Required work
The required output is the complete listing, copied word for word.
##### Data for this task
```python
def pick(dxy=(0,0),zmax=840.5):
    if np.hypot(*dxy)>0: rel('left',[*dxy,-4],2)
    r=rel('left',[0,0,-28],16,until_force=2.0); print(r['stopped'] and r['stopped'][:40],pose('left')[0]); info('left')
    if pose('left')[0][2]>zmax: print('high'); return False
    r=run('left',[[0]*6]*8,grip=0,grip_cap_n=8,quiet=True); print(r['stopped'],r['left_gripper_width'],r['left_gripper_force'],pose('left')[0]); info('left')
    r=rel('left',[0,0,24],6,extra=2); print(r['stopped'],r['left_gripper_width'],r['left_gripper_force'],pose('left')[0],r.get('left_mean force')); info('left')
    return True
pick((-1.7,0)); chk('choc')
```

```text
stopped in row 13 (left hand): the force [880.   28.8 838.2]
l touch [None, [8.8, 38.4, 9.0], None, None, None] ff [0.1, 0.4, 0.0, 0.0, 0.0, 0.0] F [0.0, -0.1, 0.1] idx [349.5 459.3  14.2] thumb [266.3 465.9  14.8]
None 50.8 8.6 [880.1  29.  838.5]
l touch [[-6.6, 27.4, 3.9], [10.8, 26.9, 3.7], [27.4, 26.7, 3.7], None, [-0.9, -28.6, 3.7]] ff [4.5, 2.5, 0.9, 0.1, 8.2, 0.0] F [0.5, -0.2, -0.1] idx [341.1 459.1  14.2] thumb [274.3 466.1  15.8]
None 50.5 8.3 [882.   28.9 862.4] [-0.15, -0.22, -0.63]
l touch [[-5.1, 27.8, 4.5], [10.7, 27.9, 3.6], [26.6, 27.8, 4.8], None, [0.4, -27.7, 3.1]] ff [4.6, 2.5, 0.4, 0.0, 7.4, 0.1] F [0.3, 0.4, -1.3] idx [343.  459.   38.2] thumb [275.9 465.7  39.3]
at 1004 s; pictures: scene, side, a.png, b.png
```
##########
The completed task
```python
def pick(dxy=(0,0),zmax=840.5):
    if np.hypot(*dxy)>0: rel('left',[*dxy,-4],2)
    r=rel('left',[0,0,-28],16,until_force=2.0); print(r['stopped'] and r['stopped'][:40],pose('left')[0]); info('left')
    if pose('left')[0][2]>zmax: print('high'); return False
    r=run('left',[[0]*6]*8,grip=0,grip_cap_n=8,quiet=True); print(r['stopped'],r['left_gripper_width'],r['left_gripper_force'],pose('left')[0]); info('left')
    r=rel('left',[0,0,24],6,extra=2); print(r['stopped'],r['left_gripper_width'],r['left_gripper_force'],pose('left')[0],r.get('left_mean force')); info('left')
    return True
pick((-1.7,0)); chk('choc')
```

```text
stopped in row 13 (left hand): the force [880.   28.8 838.2]
l touch [None, [8.8, 38.4, 9.0], None, None, None] ff [0.1, 0.4, 0.0, 0.0, 0.0, 0.0] F [0.0, -0.1, 0.1] idx [349.5 459.3  14.2] thumb [266.3 465.9  14.8]
None 50.8 8.6 [880.1  29.  838.5]
l touch [[-6.6, 27.4, 3.9], [10.8, 26.9, 3.7], [27.4, 26.7, 3.7], None, [-0.9, -28.6, 3.7]] ff [4.5, 2.5, 0.9, 0.1, 8.2, 0.0] F [0.5, -0.2, -0.1] idx [341.1 459.1  14.2] thumb [274.3 466.1  15.8]
None 50.5 8.3 [882.   28.9 862.4] [-0.15, -0.22, -0.63]
l touch [[-5.1, 27.8, 4.5], [10.7, 27.9, 3.6], [26.6, 27.8, 4.8], None, [0.4, -27.7, 3.1]] ff [4.6, 2.5, 0.4, 0.0, 7.4, 0.1] F [0.3, 0.4, -1.3] idx [343.  459.   38.2] thumb [275.9 465.7  39.3]
at 1004 s; pictures: scene, side, a.png, b.png
```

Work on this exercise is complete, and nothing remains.